An interview with Tsung Chien (Alex) Wu

By M. Liam Otten - (Washington University Public Affairs)

Hemingway went to France; Beckman came to the United States. And While telecommunications optimists may envision the world as one ever-shrinking " global village," for the expatriate artist there is still nothing like being physically present in another land, surround by another people, immersed in another culture.

For Tsung Chien Wu (Alex to his friends), a native Taiwan and painter in the School of Art's Graduate Program, study abroad also offers - and perhaps demands - an examination of one's own national identity.

"Taiwan has a very minimal history of painting,' explained the 33- year- old Wu. " You don't have a tradition to compare yourself to. Which means that artist who study abroad often kind of brings back a piece of contemporary art, which most of its essences are not constructed by a similar social structure from the east. I have a problem with that. As an artist from Taiwan with incorrigible eastern background, I have to find what kinds of images are suitable to me, things that I understand and believing "

It is an old problem for Taiwanese artists: earlier this century, as a Japanese colony only recently opened to the West, Taiwan sent its young painters to the West for a traditional western education. Even today, art-training in Taiwan still bears that historic imprint - as a student at the Fu Shein Art school in Taipei, Wu received a strong grounding in western-style life-studied and figure drawing. 

It was a very strict, tight kind of program where you work from plaster casts of anatomy, " Wu recalled. " it was more about craftsmanship or skill than creativity."


After Fu Shien, Wu spent three years in the Taiwanese Marine Corp., in fulfillment of his national military service requirement, serving in a sniper unit. He next went to works as a scuba instructor for the International Red Cross and a freelancer artist for newspaper and magazine but left Taiwan in 1991 to the west.

"It is not easy to travel abroad before you've finished your military service," Wu explained. He visited New York and other major cities in the United States and then settled in Toronto.

In Toronto, Wu applied to the Ontario College of Art and Design - "just to see how it would go," he said, admitting that he was a little surprised to be accepted. "I didn't speak much English then. I took the summer to learn a few words."

In Ontario (and later, during a year spent in Florence, Italy) Wu continued to focus on figurative art but, after a time, began to feel in somewhat constricted by his own expertise. To help him "think more creatively" about art making, with the tuition-scholarship offered by the School of Art, Wu came to St, Louis and entered the Graduate Program, where he began to confront the often mind- boggling density of contemporary art theory. He quickly found himself drawn to writers such as Roland Barthes, Jean Baudrillard, D. H. Lawrence and Spanish philosopher Jose Oldega, who helped him identify what would become his primary artistic subject - the sense of distance or psychological detachment that can be both the expatriate's blessing and curse.

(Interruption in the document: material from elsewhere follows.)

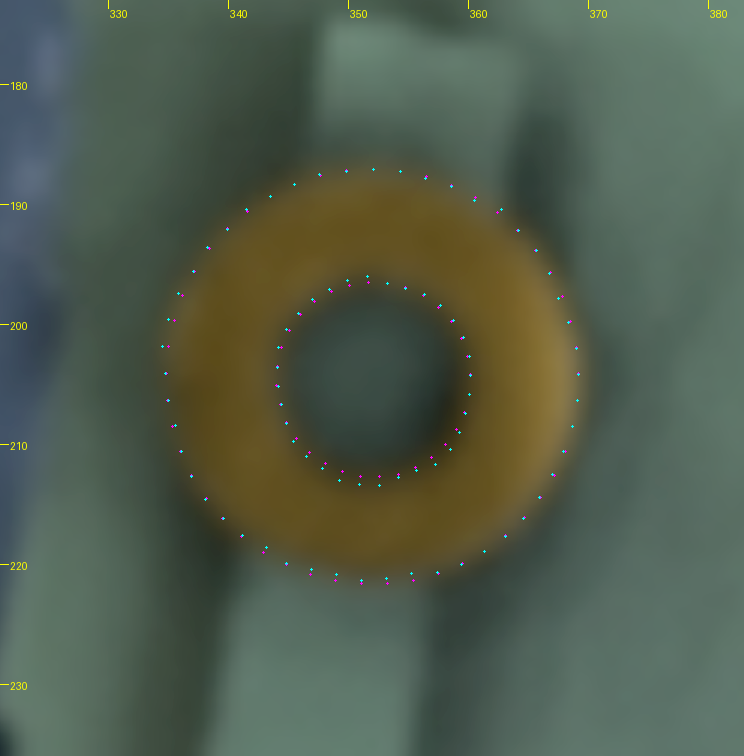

"I came to the west when I was 24," Wu explained. " After 10 years of study here I could not go back to who I was, but even 10 years of study here I still don't feel really belong here either. Like a cultural hybridity, as western art critic described contemporary artists who originated from Taiwan:

"Modern art of the 20th century is historically defined as a progression of European and North American styles that developed without any essential or significant input from other regions. Furthermore, and again probably unfairly virtually all artists from other regions (Taiwan) who adopt modernism, or adapt to their regional styles, will have their art viewed, respectively, as derivative and historically too late to matter, or as a historically uncategorizable hybrid."

But for Wu, creating your own way not only involves exercising personal artistic demons, but doing so while remaining true to one's history, background and culture. And perhaps most importantly, it means doing all of that while communicating with an audience.

"I still think that art has to function for people," Wu said. " If you graduate with a degree in piano, you should be able to play piano. You don't tell people, well, we don't play piano anymore, we smell piano now, we taste piano."

Wu is now preparing his solo exhibition. He also hopes to find a venue for his first literary effort, a play that has occupied him, off and on, for as long as he's been in the United States. "I'd like to find a place to have both open," he said. "Some of the paintings will interact with the play. I am trying to create a multi-dimensional surface - images on stage, actors on stage."

Tellingly, one of the play's central characters is a painter who seems to express his author's thoughts on both the nature and the role of an artist. In a pivotal scene, the painter accompanies a journalist friend to the sickbed of a dying celebrity, where they encounter the man's wife and doctor.

"The wife is overcome with the grief; the doctor is more detach but also very involved professionally," Wu explained. " The journalist is even more detached but also has a job to do. But the painter, who doesn't’t know the patient at all, is free to see the beauty of the scene, the light coming through the window, an old man come to the end of his journey."

"You need a lot of guts to be an artist," Wu concluded. " An artist is like a monk - you go to the temple and take that oath and then everything is gone, you have no expectations of fame or success. That's the time you can really be yourself."